One particularly clear example of this switch to hive behavior—whereby the “I” is powerfully transformed into a selfless “we” that can triumph in group-against-group competition—is given by Haidt in an account by historian William McNeill of how combat veterans like himself often experience their wartime service:
Many veterans who are honest with themselves will admit, I believe, that the experience of communal effort in battle … has been the high point of their lives … Their “I” passes insensibly into a “we,” “my” becomes “our,” and individual fate loses its central importance … I believe that it is nothing less than the assurance of immortality that makes self sacrifice at these moments so relatively easy … I may fall, but I do not die, for that which is real in me goes forward and lives on in the comrades for whom I gave up my life.
Accounts like these are seen by Haidt as an example of how religious ideas and group-mediated experiences have been used to trick people into sacralizing their group and its needs, thereby endowing the parochial community with great awesomeness and prestige so that the individual’s more selfish interest might be more easily subordinated to the group’s collective needs and demands.

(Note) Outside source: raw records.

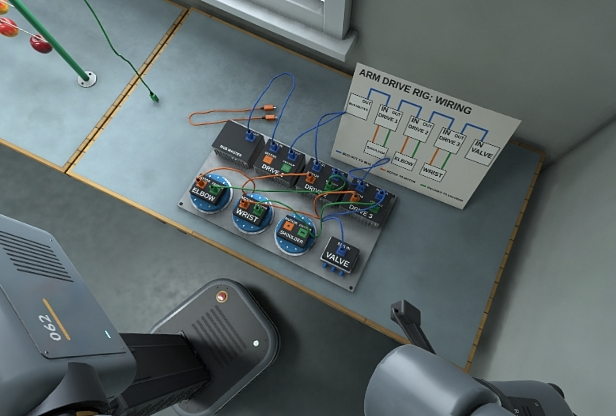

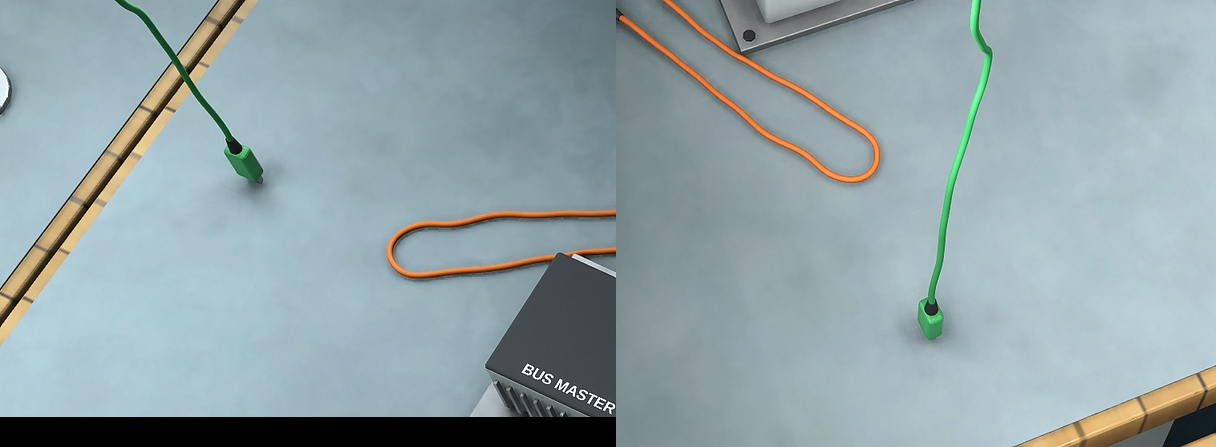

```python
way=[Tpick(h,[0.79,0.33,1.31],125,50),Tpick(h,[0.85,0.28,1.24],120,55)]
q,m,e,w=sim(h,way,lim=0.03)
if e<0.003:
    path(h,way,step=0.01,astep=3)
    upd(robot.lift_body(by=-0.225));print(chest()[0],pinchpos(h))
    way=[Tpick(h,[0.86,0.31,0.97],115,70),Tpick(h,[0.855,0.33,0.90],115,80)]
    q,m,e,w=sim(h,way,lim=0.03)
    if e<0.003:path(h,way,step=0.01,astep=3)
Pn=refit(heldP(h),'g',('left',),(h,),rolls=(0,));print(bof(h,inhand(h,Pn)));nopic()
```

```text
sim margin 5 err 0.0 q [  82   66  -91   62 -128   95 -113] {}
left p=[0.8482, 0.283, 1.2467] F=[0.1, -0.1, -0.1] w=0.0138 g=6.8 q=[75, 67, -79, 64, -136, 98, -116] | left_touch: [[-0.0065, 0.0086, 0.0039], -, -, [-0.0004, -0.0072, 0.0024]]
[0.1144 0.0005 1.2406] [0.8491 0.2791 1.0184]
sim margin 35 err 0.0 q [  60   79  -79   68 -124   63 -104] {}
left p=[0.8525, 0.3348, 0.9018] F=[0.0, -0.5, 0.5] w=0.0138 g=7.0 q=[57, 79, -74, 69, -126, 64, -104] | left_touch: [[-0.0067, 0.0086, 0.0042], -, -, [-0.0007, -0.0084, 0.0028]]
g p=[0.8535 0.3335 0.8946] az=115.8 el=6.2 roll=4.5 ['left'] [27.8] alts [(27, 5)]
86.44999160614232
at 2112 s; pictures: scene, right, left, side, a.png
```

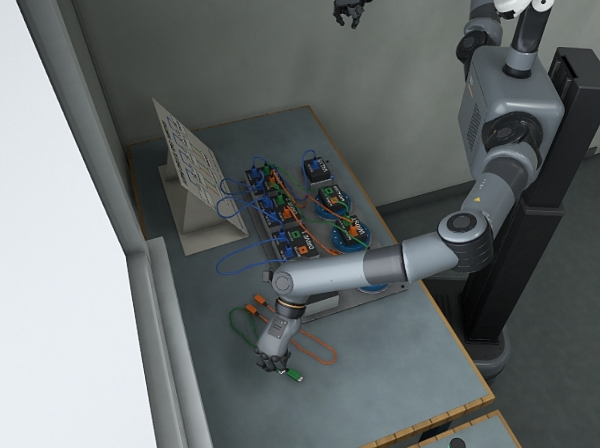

In warfare this can mean the very survival of the group, while in more peaceful settings it means more charitable giving and what Haidt describes as “parochial altruism.” Studies show that regular churchgoers give much greater proportions of their income to charities—especially church-based charities—and trust each other more. Although religion and God-belief are in some sense an illusion for both Durkheim and Haidt, they are seen as an often salutary fiction insofar as they help people to overcome their self-centeredness and direct their efforts to a greater collective good.